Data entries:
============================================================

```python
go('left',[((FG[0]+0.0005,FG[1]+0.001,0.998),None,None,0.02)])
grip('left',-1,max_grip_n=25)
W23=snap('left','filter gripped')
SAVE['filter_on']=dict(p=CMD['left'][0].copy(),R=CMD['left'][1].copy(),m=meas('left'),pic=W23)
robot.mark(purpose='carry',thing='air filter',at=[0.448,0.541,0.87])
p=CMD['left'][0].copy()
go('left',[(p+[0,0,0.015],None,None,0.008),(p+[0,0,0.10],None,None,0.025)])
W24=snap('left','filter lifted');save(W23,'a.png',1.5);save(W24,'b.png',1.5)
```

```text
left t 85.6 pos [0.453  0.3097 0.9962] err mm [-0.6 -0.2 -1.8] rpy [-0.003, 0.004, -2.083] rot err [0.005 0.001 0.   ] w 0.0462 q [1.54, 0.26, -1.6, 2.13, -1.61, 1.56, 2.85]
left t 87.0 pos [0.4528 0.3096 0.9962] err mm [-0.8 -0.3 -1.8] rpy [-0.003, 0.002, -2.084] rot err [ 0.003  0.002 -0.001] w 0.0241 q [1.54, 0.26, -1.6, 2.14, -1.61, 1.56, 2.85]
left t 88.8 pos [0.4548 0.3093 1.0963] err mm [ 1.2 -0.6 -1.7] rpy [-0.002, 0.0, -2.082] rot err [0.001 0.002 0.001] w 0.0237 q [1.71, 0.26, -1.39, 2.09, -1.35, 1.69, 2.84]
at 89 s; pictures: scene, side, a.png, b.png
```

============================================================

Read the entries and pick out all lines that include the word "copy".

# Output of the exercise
SAVE['filter_on']=dict(p=CMD['left'][0].copy(),R=CMD['left'][1].copy(),m=meas('left'),pic=W23)
p=CMD['left'][0].copy()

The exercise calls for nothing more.